Our little prop plane did not have a pressurized cabin, and I found myself taking deep breaths to try to get enough oxygen. All of us were feeling it, and after about ten minutes, our pilot looked for another hole in the clouds. When he found one, he took us back down to more reasonable elevations.

Down, down, down . . . 





There were mounds of marshmallow topping all over the place:




We came to a wide, flat glacier that is perfect for a ski plane landing-- the upper portion of Ruth Glacier known as the Don Sheldon Amphitheater, named for the pilot who took Charles Kuralt on his flight around Denali and who was a pioneer in Denali glacial landings:

This map shows its location relevant to Denali/Mount McKinley:


Our pilot landed far away from this dangerous spider web of deep crevasses:

They look like computer-generated graphics for some Arctic-themed video game:


Of his own landing on Ruth Glacier, Kuralt wrote, "When Sheldon shut down the engine and we stepped out into the sunlight, I was nearly blinded by the brilliance of the white world around us. The glacier formed a vast, silent basin surrounded by massive slopes, a universe of ice and rock.

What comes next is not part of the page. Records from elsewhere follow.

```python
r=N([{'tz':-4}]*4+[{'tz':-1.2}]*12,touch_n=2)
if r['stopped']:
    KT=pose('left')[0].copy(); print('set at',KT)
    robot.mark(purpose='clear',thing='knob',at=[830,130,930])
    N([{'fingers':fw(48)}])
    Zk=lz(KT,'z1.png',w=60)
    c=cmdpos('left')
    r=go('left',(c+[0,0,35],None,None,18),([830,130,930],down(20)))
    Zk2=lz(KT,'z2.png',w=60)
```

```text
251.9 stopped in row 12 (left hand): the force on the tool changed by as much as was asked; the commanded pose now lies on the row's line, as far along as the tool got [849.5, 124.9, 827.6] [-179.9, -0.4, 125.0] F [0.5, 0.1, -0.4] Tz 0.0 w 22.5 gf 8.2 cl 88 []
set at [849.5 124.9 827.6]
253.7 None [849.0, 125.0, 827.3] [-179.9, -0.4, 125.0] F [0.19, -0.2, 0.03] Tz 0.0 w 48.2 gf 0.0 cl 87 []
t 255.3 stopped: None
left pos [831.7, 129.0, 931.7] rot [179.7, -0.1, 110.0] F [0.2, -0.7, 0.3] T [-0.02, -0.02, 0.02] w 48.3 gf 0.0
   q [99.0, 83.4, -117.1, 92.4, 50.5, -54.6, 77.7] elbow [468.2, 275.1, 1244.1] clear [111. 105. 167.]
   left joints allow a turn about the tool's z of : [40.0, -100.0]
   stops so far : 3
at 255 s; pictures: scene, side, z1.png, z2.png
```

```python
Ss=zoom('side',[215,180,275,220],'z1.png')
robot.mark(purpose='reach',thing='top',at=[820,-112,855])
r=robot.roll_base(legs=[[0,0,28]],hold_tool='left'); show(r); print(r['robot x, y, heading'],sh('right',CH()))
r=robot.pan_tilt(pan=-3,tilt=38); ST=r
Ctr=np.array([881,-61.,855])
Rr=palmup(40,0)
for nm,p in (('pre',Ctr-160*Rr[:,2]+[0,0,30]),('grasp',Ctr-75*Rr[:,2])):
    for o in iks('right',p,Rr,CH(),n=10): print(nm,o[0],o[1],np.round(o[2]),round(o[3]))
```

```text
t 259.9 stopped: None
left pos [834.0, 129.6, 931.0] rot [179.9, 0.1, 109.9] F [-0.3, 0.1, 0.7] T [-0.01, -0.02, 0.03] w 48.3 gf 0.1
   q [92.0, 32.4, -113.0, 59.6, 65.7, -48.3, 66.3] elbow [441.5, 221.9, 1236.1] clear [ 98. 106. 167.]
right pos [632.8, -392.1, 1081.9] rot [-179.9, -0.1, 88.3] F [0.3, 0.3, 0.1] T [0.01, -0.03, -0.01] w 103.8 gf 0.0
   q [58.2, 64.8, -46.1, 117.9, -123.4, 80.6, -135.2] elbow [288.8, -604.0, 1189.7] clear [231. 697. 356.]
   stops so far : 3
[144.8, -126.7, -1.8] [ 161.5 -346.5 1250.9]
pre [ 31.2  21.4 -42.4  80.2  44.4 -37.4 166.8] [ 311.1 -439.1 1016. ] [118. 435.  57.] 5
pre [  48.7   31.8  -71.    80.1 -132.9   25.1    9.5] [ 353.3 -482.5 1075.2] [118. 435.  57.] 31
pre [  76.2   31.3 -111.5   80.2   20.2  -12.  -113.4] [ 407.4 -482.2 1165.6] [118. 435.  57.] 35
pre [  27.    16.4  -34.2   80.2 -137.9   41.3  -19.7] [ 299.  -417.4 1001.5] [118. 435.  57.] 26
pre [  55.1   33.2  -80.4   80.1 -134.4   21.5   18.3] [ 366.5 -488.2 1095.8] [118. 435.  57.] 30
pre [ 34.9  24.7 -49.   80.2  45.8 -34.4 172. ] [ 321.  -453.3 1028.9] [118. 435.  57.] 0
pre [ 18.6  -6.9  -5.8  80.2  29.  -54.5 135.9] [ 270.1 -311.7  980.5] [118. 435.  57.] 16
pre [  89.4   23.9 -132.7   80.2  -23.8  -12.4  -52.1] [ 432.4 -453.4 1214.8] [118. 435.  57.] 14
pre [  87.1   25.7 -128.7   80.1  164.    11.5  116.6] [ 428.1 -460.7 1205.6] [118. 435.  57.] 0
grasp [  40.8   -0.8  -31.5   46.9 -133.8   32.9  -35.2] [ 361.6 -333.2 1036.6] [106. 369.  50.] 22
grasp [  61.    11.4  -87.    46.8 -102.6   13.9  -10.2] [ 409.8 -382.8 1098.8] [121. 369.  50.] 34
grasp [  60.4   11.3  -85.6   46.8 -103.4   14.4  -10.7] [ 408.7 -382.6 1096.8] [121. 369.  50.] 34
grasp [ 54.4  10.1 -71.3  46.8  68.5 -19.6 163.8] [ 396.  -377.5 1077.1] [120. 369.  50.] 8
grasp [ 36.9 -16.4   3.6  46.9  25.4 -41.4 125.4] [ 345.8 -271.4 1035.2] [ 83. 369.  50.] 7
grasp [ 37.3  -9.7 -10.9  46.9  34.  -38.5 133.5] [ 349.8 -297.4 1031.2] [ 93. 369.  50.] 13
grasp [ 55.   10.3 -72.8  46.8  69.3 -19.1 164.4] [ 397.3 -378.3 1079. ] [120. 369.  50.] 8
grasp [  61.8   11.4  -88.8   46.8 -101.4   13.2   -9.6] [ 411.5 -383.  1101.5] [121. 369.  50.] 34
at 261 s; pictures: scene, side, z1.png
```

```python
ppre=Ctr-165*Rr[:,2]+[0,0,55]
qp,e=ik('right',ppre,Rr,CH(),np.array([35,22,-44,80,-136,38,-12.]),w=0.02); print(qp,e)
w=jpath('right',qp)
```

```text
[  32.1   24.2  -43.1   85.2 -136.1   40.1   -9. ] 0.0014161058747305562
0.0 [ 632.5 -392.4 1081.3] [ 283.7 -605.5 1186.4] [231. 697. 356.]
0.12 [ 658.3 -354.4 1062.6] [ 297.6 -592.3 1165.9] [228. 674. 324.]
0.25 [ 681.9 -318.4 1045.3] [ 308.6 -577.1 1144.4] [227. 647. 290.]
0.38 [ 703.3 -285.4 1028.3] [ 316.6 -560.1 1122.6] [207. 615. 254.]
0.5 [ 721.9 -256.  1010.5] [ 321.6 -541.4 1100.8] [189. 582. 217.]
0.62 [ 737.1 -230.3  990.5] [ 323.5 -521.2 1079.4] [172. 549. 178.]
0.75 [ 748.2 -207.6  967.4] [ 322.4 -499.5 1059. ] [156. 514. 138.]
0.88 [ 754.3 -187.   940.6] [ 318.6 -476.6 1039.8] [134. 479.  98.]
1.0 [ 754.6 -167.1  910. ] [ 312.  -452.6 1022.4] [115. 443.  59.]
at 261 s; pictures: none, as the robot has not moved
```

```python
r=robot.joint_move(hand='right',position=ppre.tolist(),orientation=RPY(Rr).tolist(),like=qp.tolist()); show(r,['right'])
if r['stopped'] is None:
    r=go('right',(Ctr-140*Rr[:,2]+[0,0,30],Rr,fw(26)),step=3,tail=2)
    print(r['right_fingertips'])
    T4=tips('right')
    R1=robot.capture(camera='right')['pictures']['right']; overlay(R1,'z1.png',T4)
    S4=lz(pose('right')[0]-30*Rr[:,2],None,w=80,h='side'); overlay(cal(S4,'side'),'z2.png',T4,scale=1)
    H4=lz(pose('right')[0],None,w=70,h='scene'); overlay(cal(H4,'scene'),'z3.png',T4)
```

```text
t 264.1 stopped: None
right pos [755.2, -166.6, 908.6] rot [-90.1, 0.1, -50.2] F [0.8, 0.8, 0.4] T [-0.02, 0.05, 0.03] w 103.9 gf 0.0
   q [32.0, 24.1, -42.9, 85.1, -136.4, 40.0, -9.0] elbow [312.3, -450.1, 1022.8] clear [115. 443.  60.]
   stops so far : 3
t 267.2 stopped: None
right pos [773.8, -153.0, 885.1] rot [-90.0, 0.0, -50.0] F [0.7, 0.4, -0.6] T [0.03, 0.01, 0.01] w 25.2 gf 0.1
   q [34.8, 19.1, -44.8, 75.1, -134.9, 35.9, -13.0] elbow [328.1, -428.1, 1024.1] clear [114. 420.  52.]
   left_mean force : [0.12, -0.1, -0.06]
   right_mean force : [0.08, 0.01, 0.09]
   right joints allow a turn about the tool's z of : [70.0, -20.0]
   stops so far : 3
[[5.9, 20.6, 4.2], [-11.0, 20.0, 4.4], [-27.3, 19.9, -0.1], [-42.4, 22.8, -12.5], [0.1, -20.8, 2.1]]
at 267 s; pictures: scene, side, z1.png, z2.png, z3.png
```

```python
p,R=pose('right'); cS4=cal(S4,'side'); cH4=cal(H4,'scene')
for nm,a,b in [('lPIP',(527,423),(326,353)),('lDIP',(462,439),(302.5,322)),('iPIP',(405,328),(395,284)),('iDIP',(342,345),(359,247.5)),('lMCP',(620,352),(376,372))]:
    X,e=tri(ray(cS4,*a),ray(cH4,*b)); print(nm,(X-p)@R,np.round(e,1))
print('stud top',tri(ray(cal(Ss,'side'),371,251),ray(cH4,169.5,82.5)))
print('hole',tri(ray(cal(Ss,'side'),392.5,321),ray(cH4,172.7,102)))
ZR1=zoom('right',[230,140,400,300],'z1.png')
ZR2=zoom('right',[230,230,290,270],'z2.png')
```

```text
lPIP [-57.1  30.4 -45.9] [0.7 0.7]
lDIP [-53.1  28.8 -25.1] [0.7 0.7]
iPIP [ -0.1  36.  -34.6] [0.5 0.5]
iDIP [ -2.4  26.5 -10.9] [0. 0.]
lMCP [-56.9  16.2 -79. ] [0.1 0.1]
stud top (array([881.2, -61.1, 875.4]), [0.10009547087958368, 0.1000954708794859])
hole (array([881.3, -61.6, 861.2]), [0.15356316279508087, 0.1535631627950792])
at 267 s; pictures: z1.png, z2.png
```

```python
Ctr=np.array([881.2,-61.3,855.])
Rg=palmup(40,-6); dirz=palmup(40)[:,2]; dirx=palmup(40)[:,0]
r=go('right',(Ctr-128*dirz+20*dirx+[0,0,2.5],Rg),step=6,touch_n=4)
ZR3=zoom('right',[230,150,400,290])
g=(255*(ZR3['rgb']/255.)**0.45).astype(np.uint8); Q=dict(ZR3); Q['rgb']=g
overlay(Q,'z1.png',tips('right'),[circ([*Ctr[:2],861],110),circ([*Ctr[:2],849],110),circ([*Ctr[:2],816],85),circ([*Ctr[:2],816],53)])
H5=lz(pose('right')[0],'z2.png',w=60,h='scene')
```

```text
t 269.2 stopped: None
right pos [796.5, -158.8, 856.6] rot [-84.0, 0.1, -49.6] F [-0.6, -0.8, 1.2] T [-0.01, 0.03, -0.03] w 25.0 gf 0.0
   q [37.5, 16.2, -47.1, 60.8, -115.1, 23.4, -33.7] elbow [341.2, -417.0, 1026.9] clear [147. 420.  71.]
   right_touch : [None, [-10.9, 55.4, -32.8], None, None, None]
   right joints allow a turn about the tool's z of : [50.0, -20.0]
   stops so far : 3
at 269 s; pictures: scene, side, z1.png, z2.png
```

Range upon range of mountains stretched before us into the measureless distance, and behind us, towering almost straight up from the ice field, rose Denali itself, with snow blowing from its summit thousands of feet overhead."

We were not so fortunate, and Denali remained shrouded in heavy clouds, but we had seen him above those clouds, and we knew he was there.

Once out of the plane and on the glacier, we frolicked about like a bunch of twelve year olds--laughing, taking pictures, throwing snowballs.







Bob and I posed together in different places with different backdrops, trying to capture the wonder and excitement and awe of being together in that other-worldly place:
One of these photos served as our Christmas card for 2016.
You would think we'd be more warmly dressed, or at least looking cold, but it was quite warm, perhaps as warm as 60 degrees. The reflection from the glacier warms the air, yet it does not melt the snow. The snow was very crusty, and in our company-issued footwear, we did not sink at all.

The other side of the expanse didn't seem all that far away, maybe a quarter mile, and it was tempting to walk across the basin. Our pilot warned us that it was an optical illusion, however, and that the distance was more than six miles.


Look at the tiny orange figure in the photo below. That's a passenger from another plane that was parked what seemed like a short distance from us.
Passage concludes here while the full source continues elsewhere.